Гнедич предпочёл спокойно сидеть, отпивать ни разу не любимый напиток и просто ждать. Он вообще приучил себя находиться в постоянном спокойствии, выходя из оного лишь когда надо, а не когда ему захочется. Почти всегда получалось. Черлеску же… Судя по всему, этот рыцарь Храма действительно пошёл иным путём. Однако любой путь верен, если он ведёт к цели и не противоречит основам, которые обязательны для каждого из них, из братьев, объединённых единым пониманием мира и того, что в нём является лишним. Османская империя была как раз в числе того самого лишнего. А раз так, то ей предстояло перейти из бытия в небытие. Вот и всё, такая простая метаморфоза… к которой они общими усилиями и должны её привести.

— Скоро тебя дервиши за своего примут, брат. Не перестарайся.

— Что-то мы ценим, что-то ненавидим. Меня поддерживают как любовь, так и ненависть. Но она холодная, как льдистое сверкание заточенного клинка. А твоя, она заполнена пламенем, что вырывается из жерла вулкана. И любая вспышка или замораживающий холод полезны. Ты позвал меня, Исмаил, я здесь. Это ведь связанос происходящим в городе?

— В империи. Всей, от границы с Сербией до той, где только-только окончательно затихли стычки с мамлюками, — скривился Черлеску, отставив опустевшую чашу в сторону. — Трон под султаном уже не пошатывается, а готов развалиться на груду обломков. Для одних он слишком нерешителен, другим кажется безрассудным. Каждый хочет своего и мнит себя единственно верным советником. Спасителем империи!

— А есть ещё и сыновья, желающие власти, всей или хотя бы над отдельными кусками. Так?

— Да, так! И поэтому Шехзаде Ахмет окружает себя самыми ретивыми муллами, которые поют в уши стамбульской черни, разносят песни по самым отдалённым пашалыкам. И именно его руки направляли участников Большой резни, которая отнюдь не закончилась, как надеются распростёршиеся перед султанами потомки завоёванных.

— Они не понимали и не поймут, — отмахнулся Гнедич. — Но я внимательно следил за тем, что творилось тут в последний месяц. Греки, армяне и прочие, они зажиточны, а порой и вовсе богаты. У них было что взять… даже их самих. Ещё юные жёны, дочери… мальчики, столь любимые многими и куда больше жён и наложниц. Ты должен знать, насколько увеличились продажи такого товара.

— В разы, — подтвердил Раду. — Все знают, что я торгую особенным товаром и редко делаю исключения. Но всегда стараюсь поддерживать «дружбу» с другими продавцами плоти. Они в восторге. За последние пару лет поток новых рабов сильно оскудел. Разве что из Крымского ханства продолжал идти по-настоящему ценный товар. Средиземное море ведь перекрыто итальянскими и не только кораблями, да.

Хищная улыбка очень контрастировала с вроде как печальными для Исмаила Али Дустума словами, но оно и понятно. Одно дело маска и совсем другое — истинная сущность.

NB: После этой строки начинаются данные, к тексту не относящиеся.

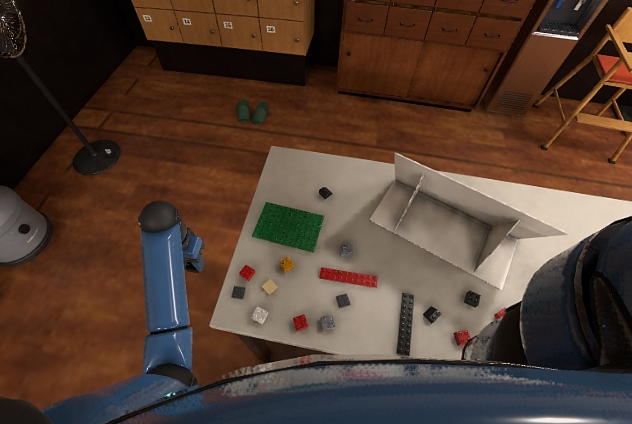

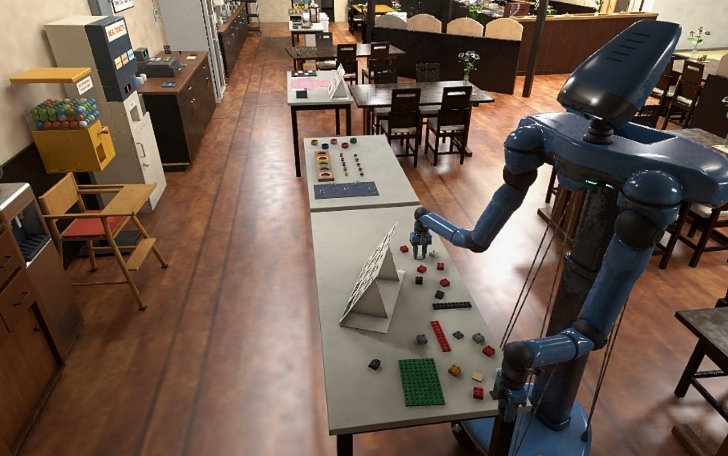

А Большая резня… Она была так названа не просто так. В Стамбуле — не только в нём, но там особенно — с момента окончательного падения Византии хватало смирившихся, покорившихся новой власти. Фанар и Галата — вот те две части прежнего Константинополя, которые были заселены покорившимися, не принимавшими участия в обороне города, а потому не убитыми и не попавшими в рабство вместе со своими семьями. Мехмед — собственно, завоевавший Константинополь и превративший оный город в Стамбул — отлично понимал практически полную неспособность своих подданных одной крови и веры создавать хоть что-то сложное. А ещё не то сам осознал, не то подсказали, что находящиеся не в зависимости, но в полном рабстве не склонны проявлять особо усердие сверх выполнения чего-либо самого простого, от чего под угрозой казни отступить не получится. Вот и использовались бывшие как бы свободные византийцы как архитекторы, переводчики, оружейники, разные ремесленники… Вдобавок туда же были переселены покорные султану армяне, греки, евреи опять же. Из самых разных мест, от Синопа и Мореи до Салоник и островов Эгейского моря.